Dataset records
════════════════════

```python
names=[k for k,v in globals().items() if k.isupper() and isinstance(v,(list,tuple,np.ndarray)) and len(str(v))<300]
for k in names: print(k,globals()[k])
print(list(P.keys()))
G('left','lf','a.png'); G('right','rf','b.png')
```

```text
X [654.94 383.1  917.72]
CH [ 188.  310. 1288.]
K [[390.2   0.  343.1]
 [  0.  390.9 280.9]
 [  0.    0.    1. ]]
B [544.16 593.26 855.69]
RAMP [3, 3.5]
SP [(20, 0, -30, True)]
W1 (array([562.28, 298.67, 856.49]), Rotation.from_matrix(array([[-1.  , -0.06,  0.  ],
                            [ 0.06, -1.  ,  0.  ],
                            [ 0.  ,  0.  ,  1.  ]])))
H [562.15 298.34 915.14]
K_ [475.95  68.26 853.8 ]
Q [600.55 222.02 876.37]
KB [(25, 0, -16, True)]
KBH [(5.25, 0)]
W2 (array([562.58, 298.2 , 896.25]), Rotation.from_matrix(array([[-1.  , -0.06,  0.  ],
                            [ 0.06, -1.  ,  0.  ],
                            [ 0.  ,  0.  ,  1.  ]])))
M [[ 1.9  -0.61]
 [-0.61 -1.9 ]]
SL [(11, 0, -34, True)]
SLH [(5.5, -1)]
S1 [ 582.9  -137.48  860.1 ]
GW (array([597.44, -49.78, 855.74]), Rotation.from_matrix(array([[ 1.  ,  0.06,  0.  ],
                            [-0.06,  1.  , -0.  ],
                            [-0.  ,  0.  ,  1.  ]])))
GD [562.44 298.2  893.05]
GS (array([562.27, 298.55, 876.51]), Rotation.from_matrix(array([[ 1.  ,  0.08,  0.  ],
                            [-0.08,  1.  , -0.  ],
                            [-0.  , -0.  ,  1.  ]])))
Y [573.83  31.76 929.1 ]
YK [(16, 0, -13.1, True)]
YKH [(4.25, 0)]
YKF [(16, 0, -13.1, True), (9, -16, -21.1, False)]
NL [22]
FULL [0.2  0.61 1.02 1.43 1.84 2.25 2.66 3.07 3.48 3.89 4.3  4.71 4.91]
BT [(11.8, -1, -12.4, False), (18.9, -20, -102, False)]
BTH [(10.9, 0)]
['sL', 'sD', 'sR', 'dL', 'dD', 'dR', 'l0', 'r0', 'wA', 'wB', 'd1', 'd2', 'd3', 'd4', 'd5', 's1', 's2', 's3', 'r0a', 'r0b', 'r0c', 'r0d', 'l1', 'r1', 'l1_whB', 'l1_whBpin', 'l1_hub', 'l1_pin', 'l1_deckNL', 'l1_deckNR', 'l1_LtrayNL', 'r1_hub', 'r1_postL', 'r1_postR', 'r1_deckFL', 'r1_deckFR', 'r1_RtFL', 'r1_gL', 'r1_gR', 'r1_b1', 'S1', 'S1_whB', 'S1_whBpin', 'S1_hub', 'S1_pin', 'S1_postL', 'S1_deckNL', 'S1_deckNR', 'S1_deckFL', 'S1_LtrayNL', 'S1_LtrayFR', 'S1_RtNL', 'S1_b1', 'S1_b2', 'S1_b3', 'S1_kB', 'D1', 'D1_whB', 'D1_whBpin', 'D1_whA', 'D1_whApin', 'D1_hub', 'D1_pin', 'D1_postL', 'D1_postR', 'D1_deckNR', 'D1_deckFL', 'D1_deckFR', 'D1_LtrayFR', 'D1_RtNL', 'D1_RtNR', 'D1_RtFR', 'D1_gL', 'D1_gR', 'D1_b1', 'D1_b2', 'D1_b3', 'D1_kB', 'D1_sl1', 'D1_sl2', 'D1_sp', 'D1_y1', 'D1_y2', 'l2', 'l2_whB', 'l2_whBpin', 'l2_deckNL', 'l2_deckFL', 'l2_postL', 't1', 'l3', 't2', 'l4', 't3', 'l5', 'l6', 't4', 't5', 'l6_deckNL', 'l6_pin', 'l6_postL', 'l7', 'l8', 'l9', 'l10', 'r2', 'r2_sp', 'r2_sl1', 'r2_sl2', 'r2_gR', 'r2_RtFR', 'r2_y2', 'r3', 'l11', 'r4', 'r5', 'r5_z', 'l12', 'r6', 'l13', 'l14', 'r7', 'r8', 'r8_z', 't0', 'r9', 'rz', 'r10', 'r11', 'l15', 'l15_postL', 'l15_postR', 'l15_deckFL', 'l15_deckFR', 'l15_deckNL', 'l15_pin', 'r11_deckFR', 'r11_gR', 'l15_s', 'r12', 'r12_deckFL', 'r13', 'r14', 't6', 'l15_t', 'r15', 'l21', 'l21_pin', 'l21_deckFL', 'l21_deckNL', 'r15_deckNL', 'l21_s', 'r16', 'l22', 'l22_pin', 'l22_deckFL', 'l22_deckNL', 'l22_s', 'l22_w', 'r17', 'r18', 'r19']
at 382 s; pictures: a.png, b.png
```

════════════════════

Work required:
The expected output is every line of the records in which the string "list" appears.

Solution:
names=[k for k,v in globals().items() if k.isupper() and isinstance(v,(list,tuple,np.ndarray)) and len(str(v))<300]
print(list(P.keys()))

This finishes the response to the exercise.